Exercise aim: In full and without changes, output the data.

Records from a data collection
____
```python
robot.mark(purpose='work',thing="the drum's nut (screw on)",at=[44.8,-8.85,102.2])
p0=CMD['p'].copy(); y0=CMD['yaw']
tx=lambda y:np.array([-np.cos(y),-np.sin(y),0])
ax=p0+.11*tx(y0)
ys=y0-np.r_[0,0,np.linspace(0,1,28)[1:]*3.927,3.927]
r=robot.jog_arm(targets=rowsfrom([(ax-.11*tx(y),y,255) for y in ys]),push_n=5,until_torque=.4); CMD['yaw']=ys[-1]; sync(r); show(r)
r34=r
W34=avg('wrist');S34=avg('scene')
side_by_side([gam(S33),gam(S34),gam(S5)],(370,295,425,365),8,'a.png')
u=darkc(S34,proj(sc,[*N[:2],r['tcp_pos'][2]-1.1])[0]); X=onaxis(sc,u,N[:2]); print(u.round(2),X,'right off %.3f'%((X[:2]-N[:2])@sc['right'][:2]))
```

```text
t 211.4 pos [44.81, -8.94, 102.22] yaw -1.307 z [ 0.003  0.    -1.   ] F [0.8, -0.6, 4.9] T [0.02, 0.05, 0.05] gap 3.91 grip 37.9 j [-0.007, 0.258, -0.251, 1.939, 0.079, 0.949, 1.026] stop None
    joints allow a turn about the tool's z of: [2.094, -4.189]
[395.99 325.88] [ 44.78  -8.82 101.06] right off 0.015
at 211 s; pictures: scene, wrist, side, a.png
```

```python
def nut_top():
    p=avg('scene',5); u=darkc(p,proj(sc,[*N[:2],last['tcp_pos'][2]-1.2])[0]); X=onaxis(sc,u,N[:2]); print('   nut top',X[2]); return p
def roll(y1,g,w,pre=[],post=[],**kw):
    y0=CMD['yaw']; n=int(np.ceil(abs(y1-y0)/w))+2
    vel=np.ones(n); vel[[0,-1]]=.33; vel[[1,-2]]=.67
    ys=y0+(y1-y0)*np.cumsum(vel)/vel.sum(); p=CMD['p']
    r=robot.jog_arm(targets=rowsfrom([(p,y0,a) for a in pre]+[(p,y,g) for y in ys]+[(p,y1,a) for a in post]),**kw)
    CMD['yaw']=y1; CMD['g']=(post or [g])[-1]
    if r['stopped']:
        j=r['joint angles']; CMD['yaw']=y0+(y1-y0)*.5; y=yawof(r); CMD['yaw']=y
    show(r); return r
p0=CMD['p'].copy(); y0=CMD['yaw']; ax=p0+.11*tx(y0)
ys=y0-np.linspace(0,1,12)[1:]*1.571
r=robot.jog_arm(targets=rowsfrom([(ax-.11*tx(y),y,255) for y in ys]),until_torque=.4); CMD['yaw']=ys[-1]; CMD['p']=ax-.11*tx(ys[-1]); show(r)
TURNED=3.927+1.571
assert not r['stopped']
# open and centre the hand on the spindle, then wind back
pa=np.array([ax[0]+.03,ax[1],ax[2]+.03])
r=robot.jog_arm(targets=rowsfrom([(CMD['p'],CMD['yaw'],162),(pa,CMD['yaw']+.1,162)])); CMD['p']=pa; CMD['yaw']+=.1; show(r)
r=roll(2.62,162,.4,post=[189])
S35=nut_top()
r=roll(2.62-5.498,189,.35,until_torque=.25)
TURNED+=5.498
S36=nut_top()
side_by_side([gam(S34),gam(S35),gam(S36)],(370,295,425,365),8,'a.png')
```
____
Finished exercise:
```python
robot.mark(purpose='work',thing="the drum's nut (screw on)",at=[44.8,-8.85,102.2])
p0=CMD['p'].copy(); y0=CMD['yaw']
tx=lambda y:np.array([-np.cos(y),-np.sin(y),0])
ax=p0+.11*tx(y0)
ys=y0-np.r_[0,0,np.linspace(0,1,28)[1:]*3.927,3.927]
r=robot.jog_arm(targets=rowsfrom([(ax-.11*tx(y),y,255) for y in ys]),push_n=5,until_torque=.4); CMD['yaw']=ys[-1]; sync(r); show(r)
r34=r
W34=avg('wrist');S34=avg('scene')
side_by_side([gam(S33),gam(S34),gam(S5)],(370,295,425,365),8,'a.png')
u=darkc(S34,proj(sc,[*N[:2],r['tcp_pos'][2]-1.1])[0]); X=onaxis(sc,u,N[:2]); print(u.round(2),X,'right off %.3f'%((X[:2]-N[:2])@sc['right'][:2]))
```

```text
t 211.4 pos [44.81, -8.94, 102.22] yaw -1.307 z [ 0.003  0.    -1.   ] F [0.8, -0.6, 4.9] T [0.02, 0.05, 0.05] gap 3.91 grip 37.9 j [-0.007, 0.258, -0.251, 1.939, 0.079, 0.949, 1.026] stop None
    joints allow a turn about the tool's z of: [2.094, -4.189]
[395.99 325.88] [ 44.78  -8.82 101.06] right off 0.015
at 211 s; pictures: scene, wrist, side, a.png
```

```python
def nut_top():
    p=avg('scene',5); u=darkc(p,proj(sc,[*N[:2],last['tcp_pos'][2]-1.2])[0]); X=onaxis(sc,u,N[:2]); print('   nut top',X[2]); return p
def roll(y1,g,w,pre=[],post=[],**kw):
    y0=CMD['yaw']; n=int(np.ceil(abs(y1-y0)/w))+2
    vel=np.ones(n); vel[[0,-1]]=.33; vel[[1,-2]]=.67
    ys=y0+(y1-y0)*np.cumsum(vel)/vel.sum(); p=CMD['p']
    r=robot.jog_arm(targets=rowsfrom([(p,y0,a) for a in pre]+[(p,y,g) for y in ys]+[(p,y1,a) for a in post]),**kw)
    CMD['yaw']=y1; CMD['g']=(post or [g])[-1]
    if r['stopped']:
        j=r['joint angles']; CMD['yaw']=y0+(y1-y0)*.5; y=yawof(r); CMD['yaw']=y
    show(r); return r
p0=CMD['p'].copy(); y0=CMD['yaw']; ax=p0+.11*tx(y0)
ys=y0-np.linspace(0,1,12)[1:]*1.571
r=robot.jog_arm(targets=rowsfrom([(ax-.11*tx(y),y,255) for y in ys]),until_torque=.4); CMD['yaw']=ys[-1]; CMD['p']=ax-.11*tx(ys[-1]); show(r)
TURNED=3.927+1.571
assert not r['stopped']
# open and centre the hand on the spindle, then wind back
pa=np.array([ax[0]+.03,ax[1],ax[2]+.03])
r=robot.jog_arm(targets=rowsfrom([(CMD['p'],CMD['yaw'],162),(pa,CMD['yaw']+.1,162)])); CMD['p']=pa; CMD['yaw']+=.1; show(r)
r=roll(2.62,162,.4,post=[189])
S35=nut_top()
r=roll(2.62-5.498,189,.35,until_torque=.25)
TURNED+=5.498
S36=nut_top()
side_by_side([gam(S34),gam(S35),gam(S36)],(370,295,425,365),8,'a.png')
```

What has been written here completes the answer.